Links Wiesen und Wald, rechts Wiesen und Wald. Mit einladenden Tischen unter alten Bäumen . . . und einem kleinen Teich, dem viele Algen an der Oberfläche ein grünes Aussehen gegeben haben. Die Kellnerin, die uns Cappuccino und Kaffee serviert, hat keine Ahnung wo und ob überhaupt sich eine Lahnquelle in der Umgebung befindet. Dafür hat der Wirt im Lokal mehr Wissen auf Lager. „Es gibt drei Quellbereiche. Alle drei münden in den Teich an unserem Sommergarten. Seit 1965 ist das die offizielle Lahnquelle.“ Hat also die Dame in Bad Laasphe doch Recht gehabt. Und der Wirt auch. Ich habe sie gefunden, die echte Quelle der Lahn.

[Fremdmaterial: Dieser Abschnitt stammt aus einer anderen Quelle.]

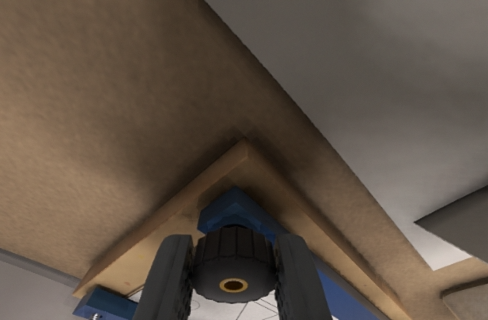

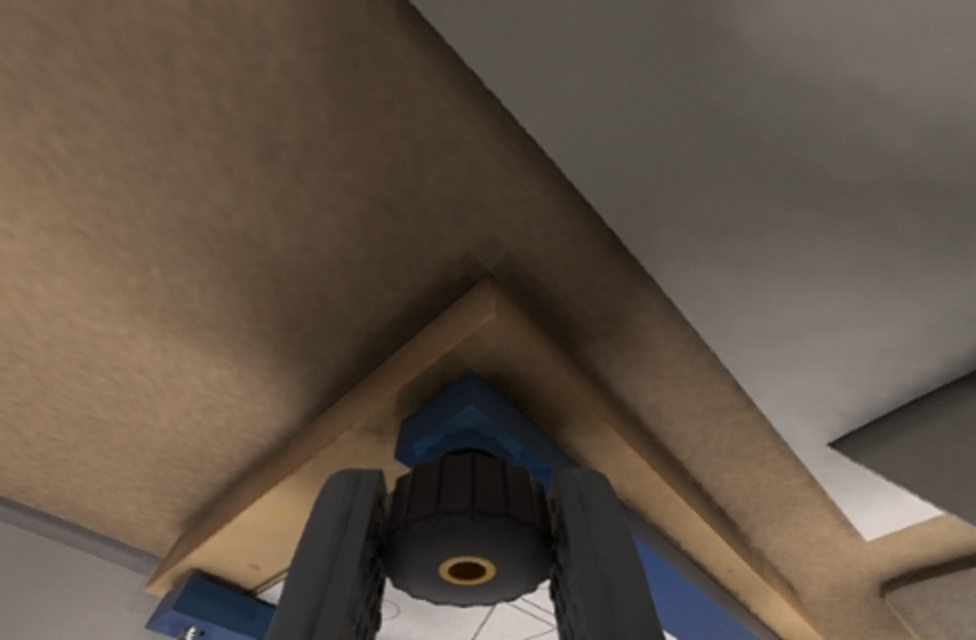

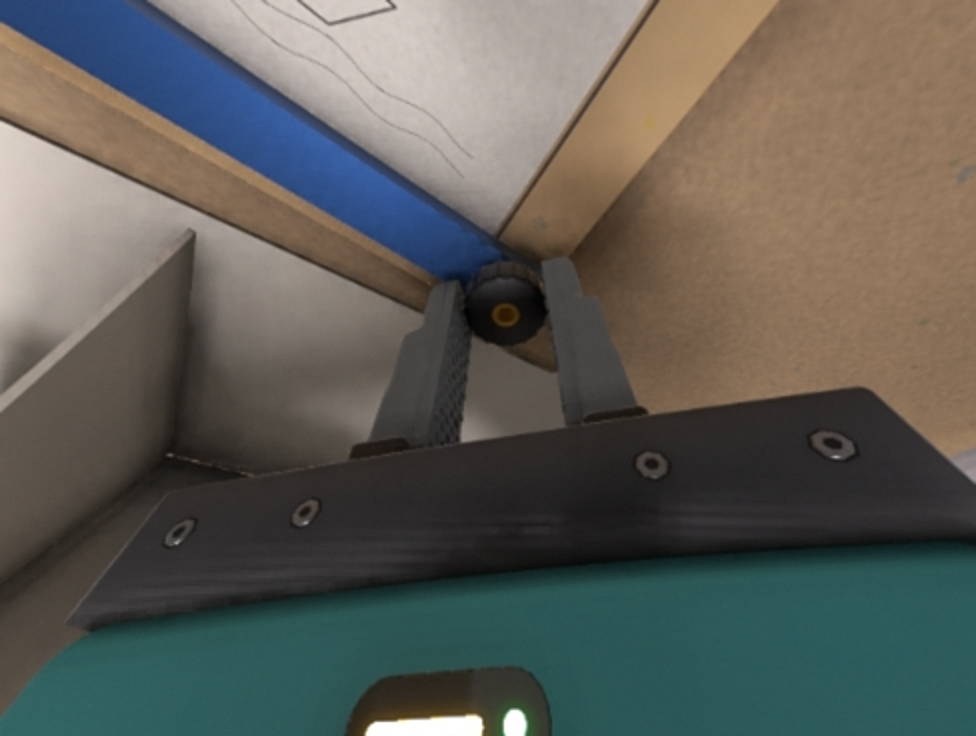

Wenn auch erst auf der Rückreise von der Mündung in den Rhein. Aber immerhin, jetzt stimmt die Überschrift. Ich kann mich zufrieden zurücklehnen.

Der Stellplatz
Der Stellplatz

Winterberg

Die Fahrt geht weiter. Gut vierzig Kilometer sind es bis Winterberg. Mal über breite Bundes-, mal über schmale Landstraßen. Ohne Probleme geht’s zum Stellplatz, einem großen, geschotterten Parkplatz für Pkw und Mobile mitten in der Stadt. Acht Euro Gebühr für eine Stellfläche, die ein bisschen Pflege gut vertragen könnte. 50 Cent bringen drei Stunden Strom. Entsorgen und Frischwasser gibt's zum Nulltarif. WC Fehlanzeige. Fünf Minuten sind es zum Marktplatz. Dort herrscht Leben. Die Tische vor den Lokalen sind gut besetzt. In der Einkaufsmeile flanieren Sonntagsausflügler. Bummeln von Fenster zu Fenster. Auch wenn die meisten Geschäfte geschlossen haben. Winterberg hat eben im Winter Hochsaison. Zu der Zeit, wenn Schnee liegt und auf Pisten und Loipen Tausende von Skiläufern und Rodlern ihrem Hobby frönen. Dann klingelt’s in den Kassen. Dann ist auch am Sonntag alles geöffnet. An Sonntagen wie diesem, klingelt es nur bei den vielen Gaststätten und Eiscafés. Wir drehen unsere Runde, kehren am Nachmittag zum Troll zurück. Dann gibt’s nach dem leckeren Eis in der Stadt die traditionelle Teestunde.

Am nächsten Morgen geht’s weiter Richtung Heimat. Mit einem Abstecher nach Heiligenfelde. Unterwegs ist uns die Halterung der Kühlschranktür oben ausgebrochen. Mit Geschick lässt sie sich zwar schließen, aber das kann kein Dauerzustand sein. Mal sehen, ob uns Mehmed helfen kann. Eigentlich weiß er immer Rat. Und ebenso wichtig: Hilft „aus dem Stand heraus“, ohne tage- oder wochenlanges Warten auf einen Werkstatttermin. Gegen Mittag treffen wir bei ihm ein. Innerhalb einer Stunde hat er die Tür ausgebaut, die Aufhängung repariert und etwas später sogar noch den Wagen gewaschen. Das nenne ich Kundendienst. Am Spätnachmittag treffen wir wohlbehalten Zuhause ein. Der Alltag hat uns wieder.